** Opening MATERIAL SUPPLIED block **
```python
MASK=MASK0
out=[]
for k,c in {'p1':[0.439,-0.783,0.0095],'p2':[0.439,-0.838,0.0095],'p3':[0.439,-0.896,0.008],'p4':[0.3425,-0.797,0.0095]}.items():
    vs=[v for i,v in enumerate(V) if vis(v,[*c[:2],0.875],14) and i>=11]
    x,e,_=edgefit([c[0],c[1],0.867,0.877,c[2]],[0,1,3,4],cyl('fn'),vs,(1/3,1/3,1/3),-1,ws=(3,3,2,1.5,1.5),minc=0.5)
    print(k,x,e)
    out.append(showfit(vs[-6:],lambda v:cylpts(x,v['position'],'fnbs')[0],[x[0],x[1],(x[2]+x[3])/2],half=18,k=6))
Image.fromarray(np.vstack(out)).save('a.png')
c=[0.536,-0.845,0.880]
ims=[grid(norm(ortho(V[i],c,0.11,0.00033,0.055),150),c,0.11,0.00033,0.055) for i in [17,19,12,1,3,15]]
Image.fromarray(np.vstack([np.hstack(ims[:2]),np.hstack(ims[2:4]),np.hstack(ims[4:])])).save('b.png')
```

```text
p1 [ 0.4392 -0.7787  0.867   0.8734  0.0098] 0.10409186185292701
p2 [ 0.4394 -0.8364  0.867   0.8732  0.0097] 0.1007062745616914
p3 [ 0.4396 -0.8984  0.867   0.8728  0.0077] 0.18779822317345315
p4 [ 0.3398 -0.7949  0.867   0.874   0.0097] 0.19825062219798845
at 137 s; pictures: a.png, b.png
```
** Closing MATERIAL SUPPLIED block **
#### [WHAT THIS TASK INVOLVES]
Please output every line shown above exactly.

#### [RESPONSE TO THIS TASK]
```python
MASK=MASK0
out=[]
for k,c in {'p1':[0.439,-0.783,0.0095],'p2':[0.439,-0.838,0.0095],'p3':[0.439,-0.896,0.008],'p4':[0.3425,-0.797,0.0095]}.items():
    vs=[v for i,v in enumerate(V) if vis(v,[*c[:2],0.875],14) and i>=11]
    x,e,_=edgefit([c[0],c[1],0.867,0.877,c[2]],[0,1,3,4],cyl('fn'),vs,(1/3,1/3,1/3),-1,ws=(3,3,2,1.5,1.5),minc=0.5)
    print(k,x,e)
    out.append(showfit(vs[-6:],lambda v:cylpts(x,v['position'],'fnbs')[0],[x[0],x[1],(x[2]+x[3])/2],half=18,k=6))
Image.fromarray(np.vstack(out)).save('a.png')
c=[0.536,-0.845,0.880]
ims=[grid(norm(ortho(V[i],c,0.11,0.00033,0.055),150),c,0.11,0.00033,0.055) for i in [17,19,12,1,3,15]]
Image.fromarray(np.vstack([np.hstack(ims[:2]),np.hstack(ims[2:4]),np.hstack(ims[4:])])).save('b.png')
```

```text
p1 [ 0.4392 -0.7787  0.867   0.8734  0.0098] 0.10409186185292701
p2 [ 0.4394 -0.8364  0.867   0.8732  0.0097] 0.1007062745616914
p3 [ 0.4396 -0.8984  0.867   0.8728  0.0077] 0.18779822317345315
p4 [ 0.3398 -0.7949  0.867   0.874   0.0097] 0.19825062219798845
at 137 s; pictures: a.png, b.png
```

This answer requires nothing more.